Unlitter Us: Time to come clean?
See the other spots at the Unlitter Us Youtube Channel.
Philly is an easy target for dirty jokes (not those dirty jokes) because in some areas the trash seems endless. How did things get this bad? One view of it is the broken window theory. Suppose there’s an abandoned warehouse and someone walks up, grabs a rock, breaks a window, and they leave. Later on, someone else does the same thing because just one window (of many) was broken. So what’s two? This goes on until every window is broken. People are more likely to litter in a place that’s already dirty. On the other hand, we are less likely to clean a public space if no one else is cleaning it (see: social proof). It’s something that people really have to be proactive about.

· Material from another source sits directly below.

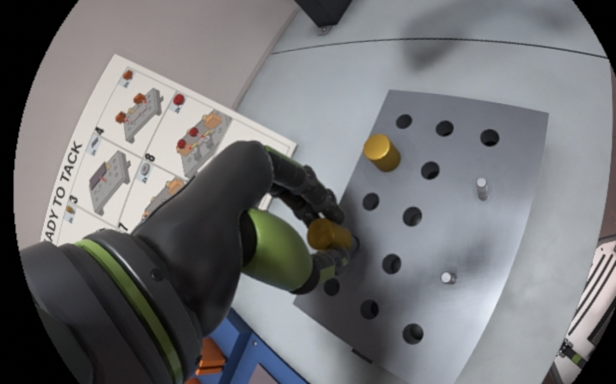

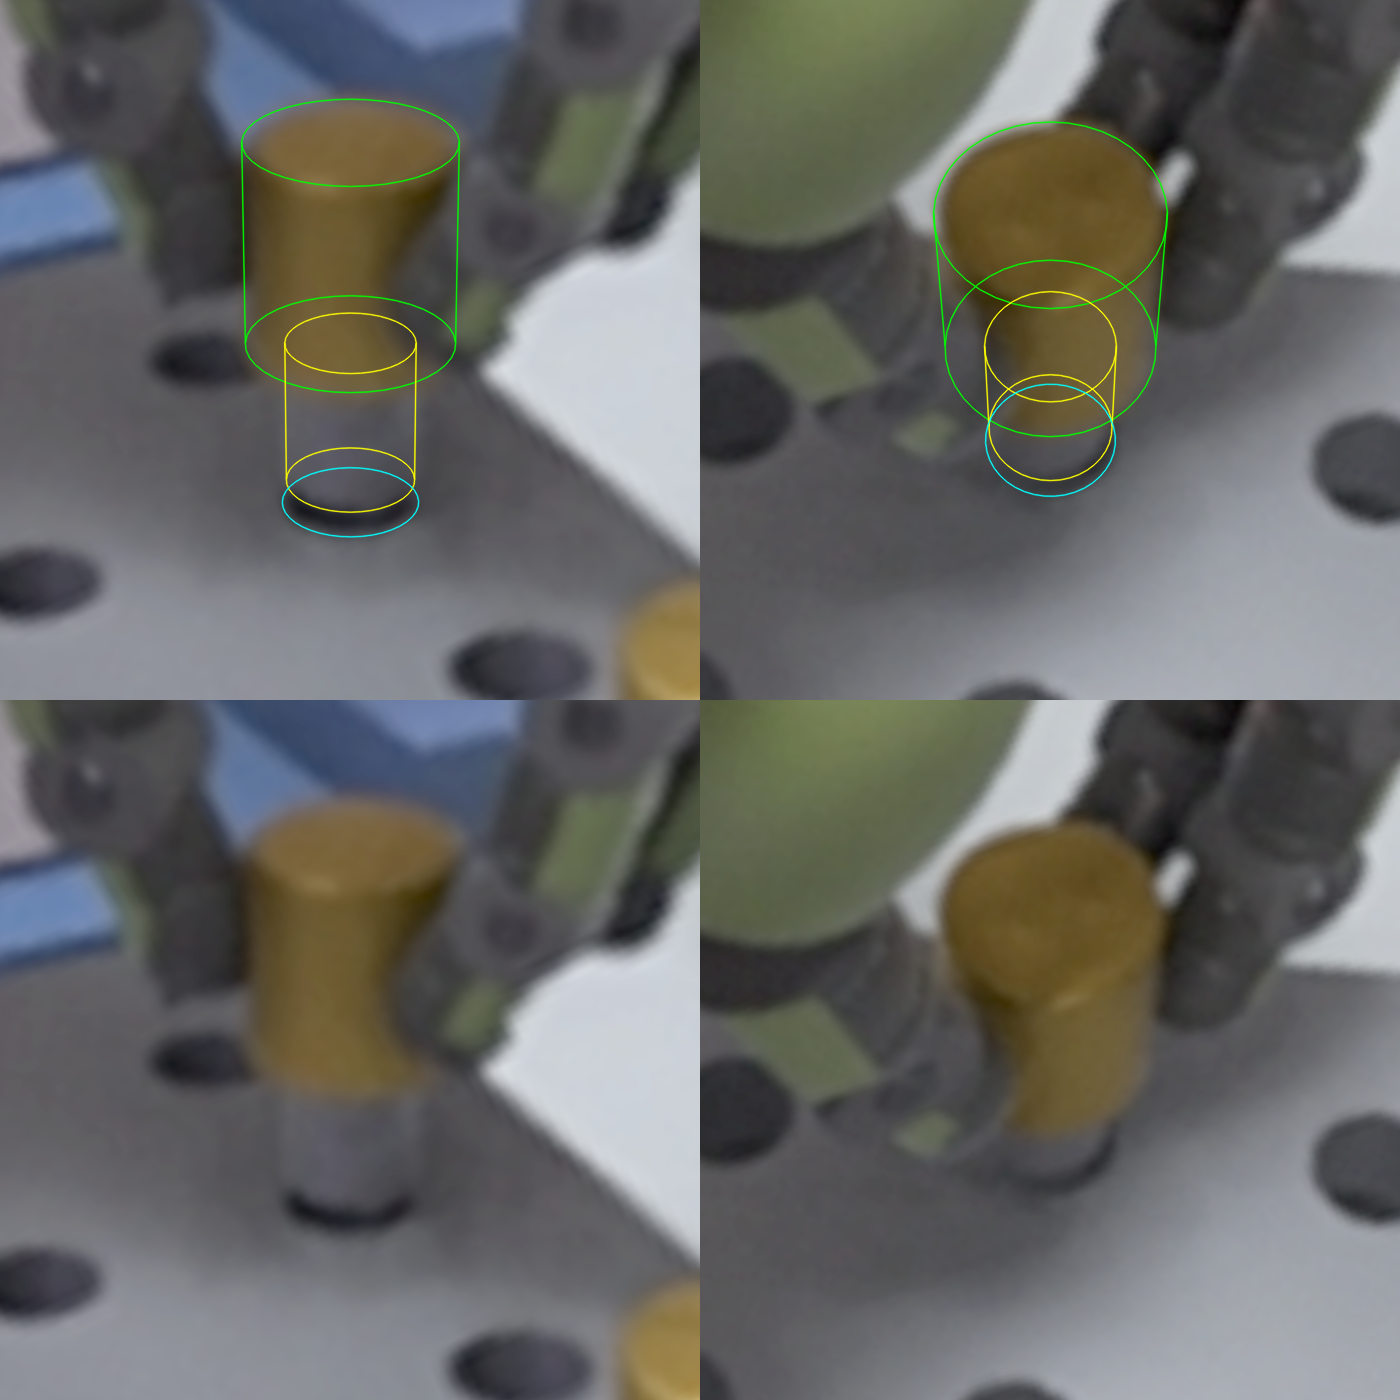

The Unlitter Us campaign aims to reverse the damage by using the same principles that created it. People will clean if they see others are cleaning. If one street can be cleaned two streets can be cleaned– perhaps even an entire neighborhood. The effort is funded by the Philadelphia Streets Department. Its site has further information about the campaign including Philly’s Annual Spring Clean Up (yesterday). There are a number of print ads downtown at the major transit hubs. The TV spots are an interesting mix of spoken word over jazz chords and saxophone.
Even as I typed this post I saw a new spot for the campaign. This one featured Mayor Nutter urging people to help out on Earth Day (April 22nd this year).
This image is on par with many of the creative works I’ve seen since “going green” got started. There are so many possibilities.
As stated on the site for the Big Belly Solar Trash Cans, “The City of Philadelphia will save $13 Million over 10 years by deploying 500 BIGBELLY® solar compactors to cut collection costs by 70%.”